CANNES – Aiming to build its international contents business, Telefe, Argentina’s biggest broadcast network, has sealed two strategic alliances – with Keshet International and Endemol Shine – that guarantee Telefe part of produced program’s IP outside Argentina.

The framework Telefe and Keshet accord commits partners to attempt to co-develop and co-finance two entertainment formats a year.

With Endemol Shine Argentina, Telefe will co-produce “El gran jugador” (literally: “Big Player”) for 2016, a 13-seg fiction TV series scheduled for 2016 broadcast. Story turns on a young engineer who participates in a Big Brother competition and, once in the house, announces live to the whole country that he has a bomb that he will detonate unless his sister, who has been unjustly arrested, is released.

With Keshet, Telefe is already co-developing “a big talent show” which may air second half 2016.

Popular on Variety

Deals signify a strategic change of direction at Telefe, the biggest broadcast network in Argentina. A big fish in a small-ish pond, it would like to move far more into international waters, making waves with their best operators.

“We’re locally a big production company, but we need to fit more into international molds,” said Tomas Yankelevich, Telefe’s director of global contents and international businesses. Yankeklevich used to oversee just domestic contents.
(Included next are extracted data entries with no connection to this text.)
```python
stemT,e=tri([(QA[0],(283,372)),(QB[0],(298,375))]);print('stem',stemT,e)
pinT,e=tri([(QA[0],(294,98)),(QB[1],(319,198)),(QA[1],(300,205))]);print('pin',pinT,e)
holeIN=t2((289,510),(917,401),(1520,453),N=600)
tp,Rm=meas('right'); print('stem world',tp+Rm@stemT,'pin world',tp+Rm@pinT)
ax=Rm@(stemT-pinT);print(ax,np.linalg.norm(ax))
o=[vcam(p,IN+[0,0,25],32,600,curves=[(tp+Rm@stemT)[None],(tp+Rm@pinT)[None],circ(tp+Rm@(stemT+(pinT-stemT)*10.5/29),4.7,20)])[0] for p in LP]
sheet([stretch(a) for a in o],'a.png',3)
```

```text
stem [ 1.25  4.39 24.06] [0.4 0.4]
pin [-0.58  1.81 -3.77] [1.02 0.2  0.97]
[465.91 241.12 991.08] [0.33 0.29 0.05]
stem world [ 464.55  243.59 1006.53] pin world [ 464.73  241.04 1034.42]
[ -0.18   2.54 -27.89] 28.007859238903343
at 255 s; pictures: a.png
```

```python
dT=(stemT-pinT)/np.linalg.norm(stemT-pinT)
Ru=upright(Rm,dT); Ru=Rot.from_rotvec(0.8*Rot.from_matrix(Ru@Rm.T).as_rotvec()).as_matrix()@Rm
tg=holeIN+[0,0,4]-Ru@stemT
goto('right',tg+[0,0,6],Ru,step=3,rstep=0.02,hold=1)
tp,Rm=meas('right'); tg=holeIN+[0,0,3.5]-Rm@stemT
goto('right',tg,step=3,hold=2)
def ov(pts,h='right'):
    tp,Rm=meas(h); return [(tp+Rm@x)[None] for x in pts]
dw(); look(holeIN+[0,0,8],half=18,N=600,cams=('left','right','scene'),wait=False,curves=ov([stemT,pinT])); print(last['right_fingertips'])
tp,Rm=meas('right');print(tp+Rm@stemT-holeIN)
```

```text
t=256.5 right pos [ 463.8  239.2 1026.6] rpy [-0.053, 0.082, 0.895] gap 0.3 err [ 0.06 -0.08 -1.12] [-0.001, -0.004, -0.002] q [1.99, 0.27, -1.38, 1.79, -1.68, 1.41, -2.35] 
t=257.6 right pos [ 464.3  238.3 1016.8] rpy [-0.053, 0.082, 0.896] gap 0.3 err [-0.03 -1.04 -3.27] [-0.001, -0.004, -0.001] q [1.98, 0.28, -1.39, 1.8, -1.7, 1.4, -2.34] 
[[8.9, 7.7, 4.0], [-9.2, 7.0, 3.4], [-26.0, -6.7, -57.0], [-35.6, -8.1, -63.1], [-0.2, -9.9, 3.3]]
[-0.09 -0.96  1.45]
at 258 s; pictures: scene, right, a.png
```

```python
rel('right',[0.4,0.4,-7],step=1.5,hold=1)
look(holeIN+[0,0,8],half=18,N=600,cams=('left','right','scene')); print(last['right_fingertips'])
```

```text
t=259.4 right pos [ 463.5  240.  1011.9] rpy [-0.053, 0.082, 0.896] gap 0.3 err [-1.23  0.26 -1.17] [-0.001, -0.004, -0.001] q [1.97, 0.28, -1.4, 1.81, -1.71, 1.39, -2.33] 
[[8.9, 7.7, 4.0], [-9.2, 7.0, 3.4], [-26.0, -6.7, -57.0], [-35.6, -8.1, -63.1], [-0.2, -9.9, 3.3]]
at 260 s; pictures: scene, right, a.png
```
“Now that I’m in charge of the international business as well, instead of just thinking about productions for local screen, I think from the beginning about what can we do internationally speaking.”

He added: “We have our broadcast business up and running. We believe it’s going to keep on working for a long time. We know it’s the right time to grow our international production business.”

As Yankelevich outlined to Variety, on the Keshet deal both partners are bringing ideas to the table and will participate in shows’ development.

“We give them about ten ideas and they give us ten ideas and we decide on which ones we will work together. So they develop what are actually our original ideas and viceversa,” Yankelevich commented.

Keshet will handle world sales rights. Telefe will broadcast the Argentine version, Keshet the Israeli one.

“We’re convinced that strategic alliances like these build efficiency and convert these projects in big players in the global market,” Yankelevich said about “El gran jugador.”

Telefe has already adapted Endemol Shine IPs but, according to Martin Kweiler, CEO-creative director, Endemol Shine Latam, “this is the first time that the development of a series is based on such a successful format as ‘Big Brother.’”

“Tomas Yankelevich has a concept of international entertainment,” said Kelly Wright, Keshet Internationl head of sales. Keshet produced the original version of “Homeland,” “Prisoners of War” and talent show “Rising Star.”

With “El gran jugador,” Endemol Shine will distribute in territories where it has production offices and up-and-running Big Brother houses, Telefe in the rest of the world.

The Keshet Intl. and Endemol Shine arrangements gives Keshet and Endemol Shine the chance to use Telefe’s broadcasts as one acid test of a format’s popularity.

“We have one thing that most production companies don’t have and that is broadcast network,” said Yankelevich.

Strategic alliances also allow Telefe to leverage the distribution muscle of powerful partners while sharing in revenue streams worldwide, rather than just from Argentina, – the case when Telefe simply reversions an already-established foreign format.

Yankelevich exoplained: “Now, instead of doing it just ourselves and not having the expertise of the big companies, we decided to share a little bit of our IP in order to have a bigger show around the world.”

Telefe is in conversations with other alternative TV giants and studios to co-develop properties. “The idea is that by 2017 we will only air our own or co-owned shows.”

The 13-episode structure of “El gran jugador” is way below Telefe’s normal seg run of a minimum 60. But Telefe will be producing less-episode series if it finds the right partners, Yankelevich said.

Co-producing with Endemol also allows both partners to contribute to the cost of production. With so many dramas being put into production around the world, Telefe’s needs to stand out in the crowd.

“Remember that in Argentina, cable penetration is around 95% so most Argentineans are used to good quality worldwide television. So what we try to do is to have our projects but with the same quality [as high-end U.S.titles],” Yankelevich said.